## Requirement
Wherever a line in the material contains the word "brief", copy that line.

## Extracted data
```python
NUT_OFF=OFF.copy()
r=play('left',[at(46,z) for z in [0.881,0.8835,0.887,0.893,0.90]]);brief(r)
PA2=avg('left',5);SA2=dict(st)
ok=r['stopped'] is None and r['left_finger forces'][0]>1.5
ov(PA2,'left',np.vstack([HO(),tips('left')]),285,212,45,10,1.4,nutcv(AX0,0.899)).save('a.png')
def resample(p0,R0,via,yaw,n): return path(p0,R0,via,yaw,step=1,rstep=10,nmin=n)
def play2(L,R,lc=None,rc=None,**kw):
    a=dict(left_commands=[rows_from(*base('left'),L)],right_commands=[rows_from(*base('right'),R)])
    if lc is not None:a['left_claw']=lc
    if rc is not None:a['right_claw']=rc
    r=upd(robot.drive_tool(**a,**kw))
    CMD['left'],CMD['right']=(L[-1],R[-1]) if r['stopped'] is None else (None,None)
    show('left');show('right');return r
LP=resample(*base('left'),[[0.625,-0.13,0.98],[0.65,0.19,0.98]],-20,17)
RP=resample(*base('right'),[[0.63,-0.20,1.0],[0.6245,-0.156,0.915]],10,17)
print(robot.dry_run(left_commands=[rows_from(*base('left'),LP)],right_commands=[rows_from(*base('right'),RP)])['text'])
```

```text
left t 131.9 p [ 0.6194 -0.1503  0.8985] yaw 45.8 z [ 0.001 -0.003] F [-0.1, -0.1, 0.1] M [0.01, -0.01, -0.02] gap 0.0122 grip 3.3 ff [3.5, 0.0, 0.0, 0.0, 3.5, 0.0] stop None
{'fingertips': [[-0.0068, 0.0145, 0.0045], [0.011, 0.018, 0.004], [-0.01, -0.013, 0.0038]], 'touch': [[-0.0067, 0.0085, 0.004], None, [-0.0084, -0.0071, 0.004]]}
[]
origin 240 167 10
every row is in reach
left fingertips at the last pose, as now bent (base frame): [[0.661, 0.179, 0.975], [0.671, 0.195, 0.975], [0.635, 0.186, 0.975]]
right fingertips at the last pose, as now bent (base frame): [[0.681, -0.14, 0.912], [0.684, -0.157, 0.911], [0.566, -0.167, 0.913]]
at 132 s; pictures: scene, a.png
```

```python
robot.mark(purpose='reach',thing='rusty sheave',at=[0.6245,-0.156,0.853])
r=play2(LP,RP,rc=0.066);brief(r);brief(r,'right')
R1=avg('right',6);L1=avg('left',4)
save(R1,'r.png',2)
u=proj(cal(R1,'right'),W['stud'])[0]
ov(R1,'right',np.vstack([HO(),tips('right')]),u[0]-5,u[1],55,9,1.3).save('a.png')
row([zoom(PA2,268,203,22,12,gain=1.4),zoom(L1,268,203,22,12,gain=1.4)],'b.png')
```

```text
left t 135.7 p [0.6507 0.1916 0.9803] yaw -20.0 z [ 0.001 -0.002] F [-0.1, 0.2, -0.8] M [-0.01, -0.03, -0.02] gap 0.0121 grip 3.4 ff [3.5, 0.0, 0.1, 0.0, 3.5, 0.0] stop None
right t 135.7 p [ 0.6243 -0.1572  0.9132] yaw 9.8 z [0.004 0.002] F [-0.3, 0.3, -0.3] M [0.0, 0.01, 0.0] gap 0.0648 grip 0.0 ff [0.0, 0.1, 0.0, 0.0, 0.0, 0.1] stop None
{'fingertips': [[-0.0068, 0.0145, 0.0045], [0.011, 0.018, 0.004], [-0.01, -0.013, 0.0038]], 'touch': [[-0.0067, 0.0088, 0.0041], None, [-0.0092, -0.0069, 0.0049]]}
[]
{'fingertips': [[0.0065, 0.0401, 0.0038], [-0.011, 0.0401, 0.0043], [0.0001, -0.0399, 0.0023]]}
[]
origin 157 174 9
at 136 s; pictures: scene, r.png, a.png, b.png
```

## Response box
r=play('left',[at(46,z) for z in [0.881,0.8835,0.887,0.893,0.90]]);brief(r)
r=play2(LP,RP,rc=0.066);brief(r);brief(r,'right')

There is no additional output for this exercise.